Bachelor Sean Lowe offered Peta Murgatroyd a Mirrorball engagement ring right before commercial, so you know things are getting serious in the “DWTS” glitterverse. And Sean really treated his runaway groom tango with the severity of a heart attack. You’ve got to give the guy credit for trying so hard, but frankly, I’m still haunted by the sight of those gleaming white striped tube socks paired with black dancing shoes during rehearsals. And also Peta’s big sponge of a quasi bridal skirt. Bruno said Sean “started extremely well” but then he lost his footwork. “You really have to concentrate and sustain your dance,” the judge said. Carrie Ann agreed: “Now you’re back to inconsistency and lost the music again.” Len said it was a dance only a mother could love. “It wasn’t a great dance,” the head judge said. “It was a little bit ugly.” So were the scores: a lowly 21.

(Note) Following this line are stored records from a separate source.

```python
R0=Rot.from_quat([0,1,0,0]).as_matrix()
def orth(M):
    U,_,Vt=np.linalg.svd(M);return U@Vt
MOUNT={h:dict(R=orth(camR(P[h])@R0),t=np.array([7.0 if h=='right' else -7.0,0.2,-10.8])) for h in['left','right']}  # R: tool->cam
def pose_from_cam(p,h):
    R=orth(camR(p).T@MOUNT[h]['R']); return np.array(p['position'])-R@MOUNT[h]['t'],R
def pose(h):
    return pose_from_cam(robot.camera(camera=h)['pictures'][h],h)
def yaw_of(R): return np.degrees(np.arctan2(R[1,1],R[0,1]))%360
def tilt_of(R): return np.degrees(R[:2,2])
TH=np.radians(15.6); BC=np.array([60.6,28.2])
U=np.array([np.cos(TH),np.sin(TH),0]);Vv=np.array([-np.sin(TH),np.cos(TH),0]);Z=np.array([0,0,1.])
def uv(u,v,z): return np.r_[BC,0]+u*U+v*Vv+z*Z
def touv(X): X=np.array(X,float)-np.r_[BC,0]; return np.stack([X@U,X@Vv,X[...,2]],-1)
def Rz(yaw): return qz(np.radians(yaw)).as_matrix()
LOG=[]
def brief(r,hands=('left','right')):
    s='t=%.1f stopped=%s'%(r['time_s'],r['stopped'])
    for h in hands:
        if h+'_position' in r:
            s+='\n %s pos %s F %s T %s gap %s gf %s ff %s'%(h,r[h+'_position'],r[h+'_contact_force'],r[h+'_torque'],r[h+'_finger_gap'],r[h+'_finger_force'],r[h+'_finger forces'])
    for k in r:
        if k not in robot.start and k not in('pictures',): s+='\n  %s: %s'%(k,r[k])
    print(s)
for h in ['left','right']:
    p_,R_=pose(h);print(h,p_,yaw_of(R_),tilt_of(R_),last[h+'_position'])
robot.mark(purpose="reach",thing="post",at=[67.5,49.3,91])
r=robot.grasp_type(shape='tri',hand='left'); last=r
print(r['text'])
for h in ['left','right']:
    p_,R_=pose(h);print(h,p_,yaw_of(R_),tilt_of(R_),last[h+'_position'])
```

Sean and Peta were joined by Sharna Burgess for their Jazz routine, which focused on a magician dancer and his two sexy, sleight-of-hand assistants. Bruno said the routine had “plenty of magic with a little bit of tragic. … I wish I didn’t watch your feet.” Carrie Ann agreed with Bruno. “You got out of sync a few too many times,” she said, though she commended Sean on “an ambitious routine.” Len said this one was like the first routine: “Attack came in and style went out.” Sean said it was so hard to do what he does, “especially with how Caucasian I am,” he said. “We’re consistent if nothing else.” Total: 42.
Which means that Ingo and Kym will probably face the bottom two again alongside Sean and Peta. Which blond hunk are you rooting to stay in the competition? Did you think Kellie and Derek's low 7 score was unnecessarily cranky, even for Len?